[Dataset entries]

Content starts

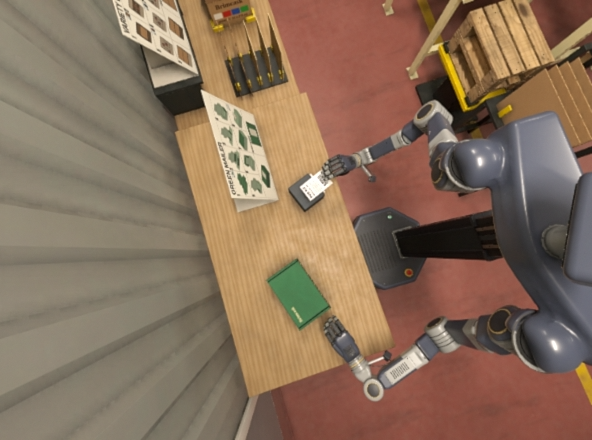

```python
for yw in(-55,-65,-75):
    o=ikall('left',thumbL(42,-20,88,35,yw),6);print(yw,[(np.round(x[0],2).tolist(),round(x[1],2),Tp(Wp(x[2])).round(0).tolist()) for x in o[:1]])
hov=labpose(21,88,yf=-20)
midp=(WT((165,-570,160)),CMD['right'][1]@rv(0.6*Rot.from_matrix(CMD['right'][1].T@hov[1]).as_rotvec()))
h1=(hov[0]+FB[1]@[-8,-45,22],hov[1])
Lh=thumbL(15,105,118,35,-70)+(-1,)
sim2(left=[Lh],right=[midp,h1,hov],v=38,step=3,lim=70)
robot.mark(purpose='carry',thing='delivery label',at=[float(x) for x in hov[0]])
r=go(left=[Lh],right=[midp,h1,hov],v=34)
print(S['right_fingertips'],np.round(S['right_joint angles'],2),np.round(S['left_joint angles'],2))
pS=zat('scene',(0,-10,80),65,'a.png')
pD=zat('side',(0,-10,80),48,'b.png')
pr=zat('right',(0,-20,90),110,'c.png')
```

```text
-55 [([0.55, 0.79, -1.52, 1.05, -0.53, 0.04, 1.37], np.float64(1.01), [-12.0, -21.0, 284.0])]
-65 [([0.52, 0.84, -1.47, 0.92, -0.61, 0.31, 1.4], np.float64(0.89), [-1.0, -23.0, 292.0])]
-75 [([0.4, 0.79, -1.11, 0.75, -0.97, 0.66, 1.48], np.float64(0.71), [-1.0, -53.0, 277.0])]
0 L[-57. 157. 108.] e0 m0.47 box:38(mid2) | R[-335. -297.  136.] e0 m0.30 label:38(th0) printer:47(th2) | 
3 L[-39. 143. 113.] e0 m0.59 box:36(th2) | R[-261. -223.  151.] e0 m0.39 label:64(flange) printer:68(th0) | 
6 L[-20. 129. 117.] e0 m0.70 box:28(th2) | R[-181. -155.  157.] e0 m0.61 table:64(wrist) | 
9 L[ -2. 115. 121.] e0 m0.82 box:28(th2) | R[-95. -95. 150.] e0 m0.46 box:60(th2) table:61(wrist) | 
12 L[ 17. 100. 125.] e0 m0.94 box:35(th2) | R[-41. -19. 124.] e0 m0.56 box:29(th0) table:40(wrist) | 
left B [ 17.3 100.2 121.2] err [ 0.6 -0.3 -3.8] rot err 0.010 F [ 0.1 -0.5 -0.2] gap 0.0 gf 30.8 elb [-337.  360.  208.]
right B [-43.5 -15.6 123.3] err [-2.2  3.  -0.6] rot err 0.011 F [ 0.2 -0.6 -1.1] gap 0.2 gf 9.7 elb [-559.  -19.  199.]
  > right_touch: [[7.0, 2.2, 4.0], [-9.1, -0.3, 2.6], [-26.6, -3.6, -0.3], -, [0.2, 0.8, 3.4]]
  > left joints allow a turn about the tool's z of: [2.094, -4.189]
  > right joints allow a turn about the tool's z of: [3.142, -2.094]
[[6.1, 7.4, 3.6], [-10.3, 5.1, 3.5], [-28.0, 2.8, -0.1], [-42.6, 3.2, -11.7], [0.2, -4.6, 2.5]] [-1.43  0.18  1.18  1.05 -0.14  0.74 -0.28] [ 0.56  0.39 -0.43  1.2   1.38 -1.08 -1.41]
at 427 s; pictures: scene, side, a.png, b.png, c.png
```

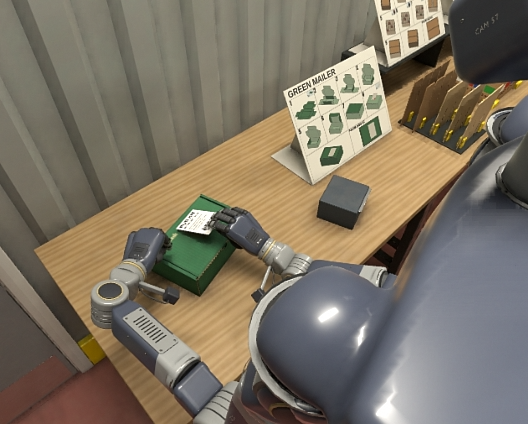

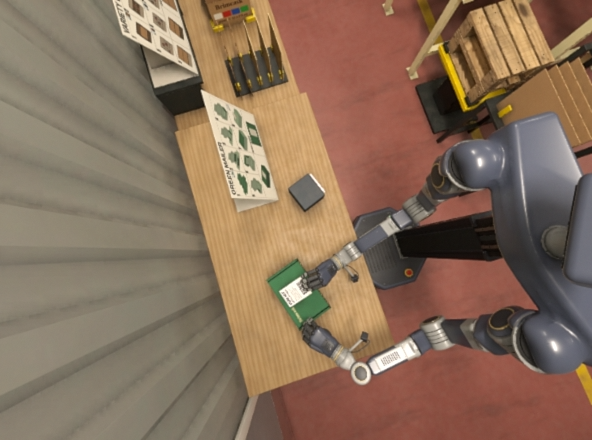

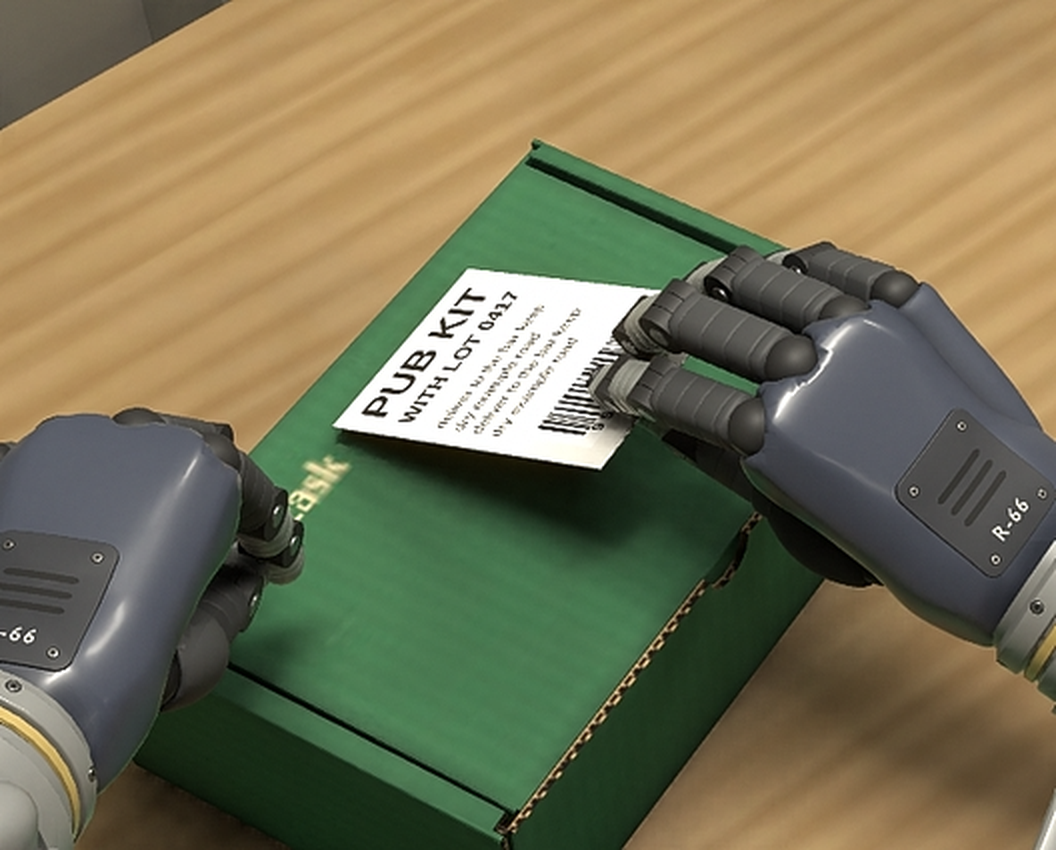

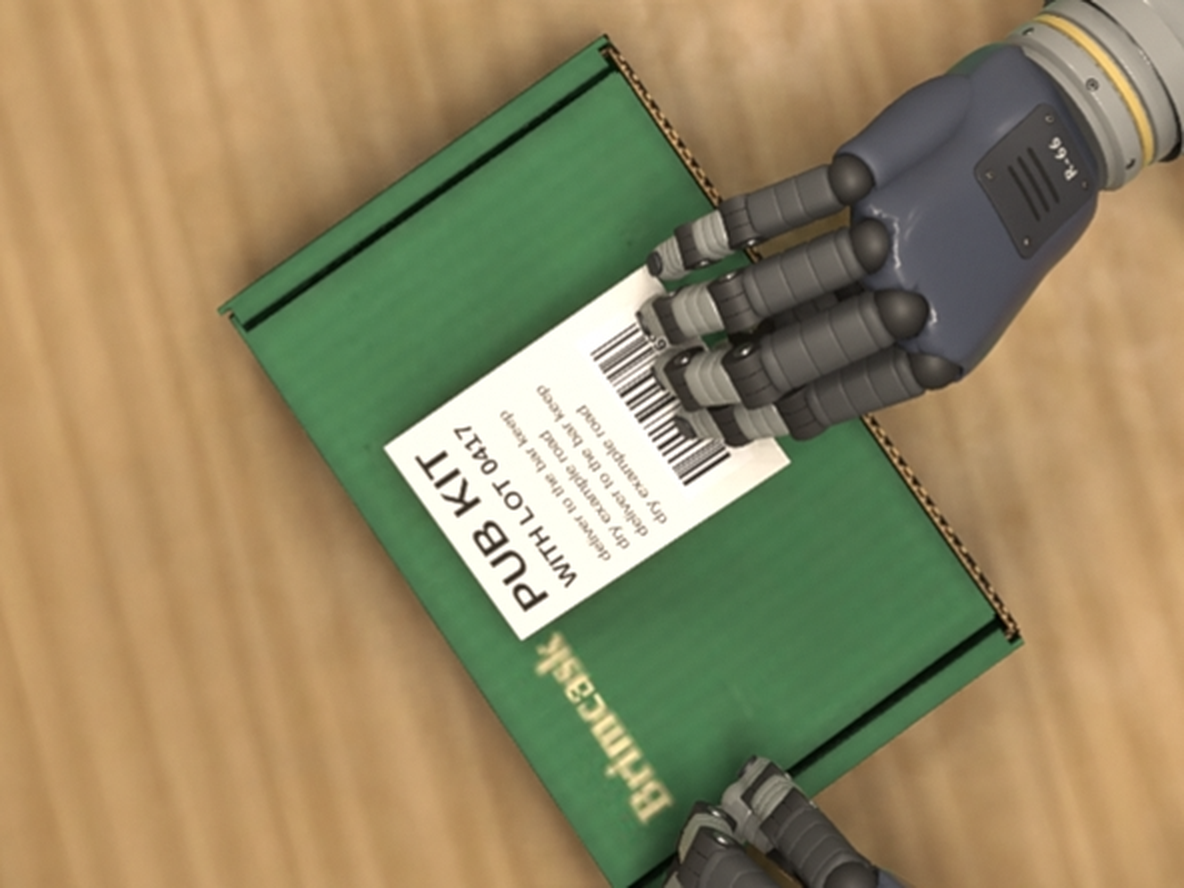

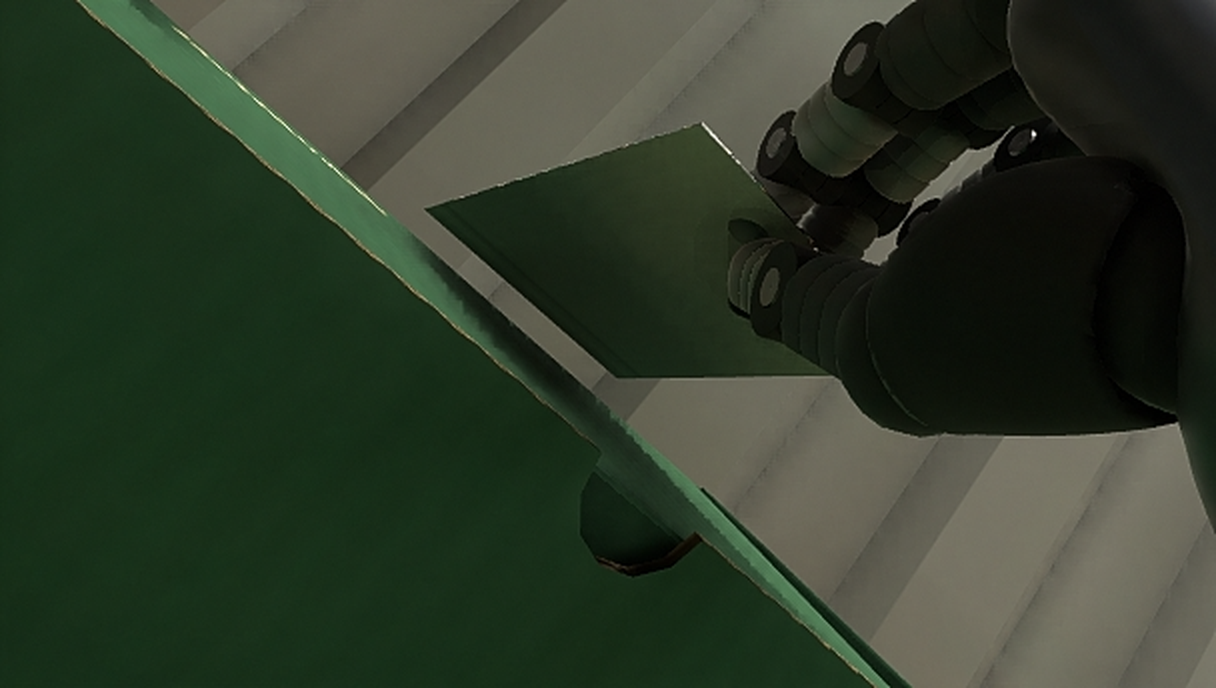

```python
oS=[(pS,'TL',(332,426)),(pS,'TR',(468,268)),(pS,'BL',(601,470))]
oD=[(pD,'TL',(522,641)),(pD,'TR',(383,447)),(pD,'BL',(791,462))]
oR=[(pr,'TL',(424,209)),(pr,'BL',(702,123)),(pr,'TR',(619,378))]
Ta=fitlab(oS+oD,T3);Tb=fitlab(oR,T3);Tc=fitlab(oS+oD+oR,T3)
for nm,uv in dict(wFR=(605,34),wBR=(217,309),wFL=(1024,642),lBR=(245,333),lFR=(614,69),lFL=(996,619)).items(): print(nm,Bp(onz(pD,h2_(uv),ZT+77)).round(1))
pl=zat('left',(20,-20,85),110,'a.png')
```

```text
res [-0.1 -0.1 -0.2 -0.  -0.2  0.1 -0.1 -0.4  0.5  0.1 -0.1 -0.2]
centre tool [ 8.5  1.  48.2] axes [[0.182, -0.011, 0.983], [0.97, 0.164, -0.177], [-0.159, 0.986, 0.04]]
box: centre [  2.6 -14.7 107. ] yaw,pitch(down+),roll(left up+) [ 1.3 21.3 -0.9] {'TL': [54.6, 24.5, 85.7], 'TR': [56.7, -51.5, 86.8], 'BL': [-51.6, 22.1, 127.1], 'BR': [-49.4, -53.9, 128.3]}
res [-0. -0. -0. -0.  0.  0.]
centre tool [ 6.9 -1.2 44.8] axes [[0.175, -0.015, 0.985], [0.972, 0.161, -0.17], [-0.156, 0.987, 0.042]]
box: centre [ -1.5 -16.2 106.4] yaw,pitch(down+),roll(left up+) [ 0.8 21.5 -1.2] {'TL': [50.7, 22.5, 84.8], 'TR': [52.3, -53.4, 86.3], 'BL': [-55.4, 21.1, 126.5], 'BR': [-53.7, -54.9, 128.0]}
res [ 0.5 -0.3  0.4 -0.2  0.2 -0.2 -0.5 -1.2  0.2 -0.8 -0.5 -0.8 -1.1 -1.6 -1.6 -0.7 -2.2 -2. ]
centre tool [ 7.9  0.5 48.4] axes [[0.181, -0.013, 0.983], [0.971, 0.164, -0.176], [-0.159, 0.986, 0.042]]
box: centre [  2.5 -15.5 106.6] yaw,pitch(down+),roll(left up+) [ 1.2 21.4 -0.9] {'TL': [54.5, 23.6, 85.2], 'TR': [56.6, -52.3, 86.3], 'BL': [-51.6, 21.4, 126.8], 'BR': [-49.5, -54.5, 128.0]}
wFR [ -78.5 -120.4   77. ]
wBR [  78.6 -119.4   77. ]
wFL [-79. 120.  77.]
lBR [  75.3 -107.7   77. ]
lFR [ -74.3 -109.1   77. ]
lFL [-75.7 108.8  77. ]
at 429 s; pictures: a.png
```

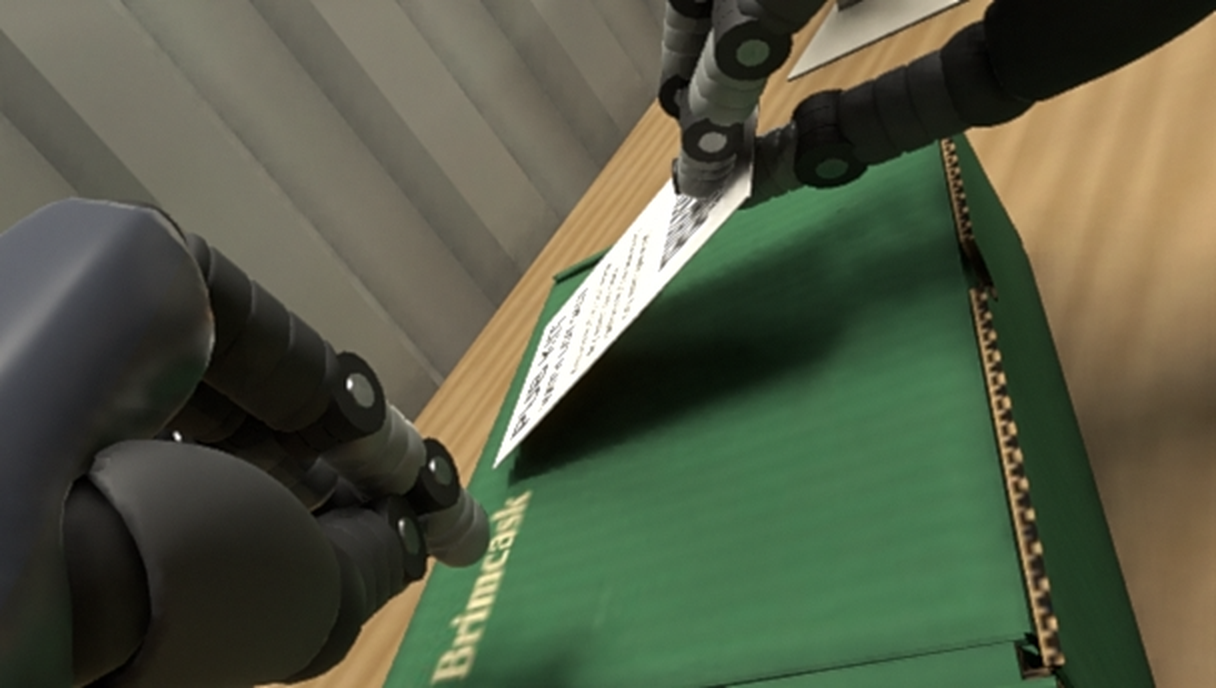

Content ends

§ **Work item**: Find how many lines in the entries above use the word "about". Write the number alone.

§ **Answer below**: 2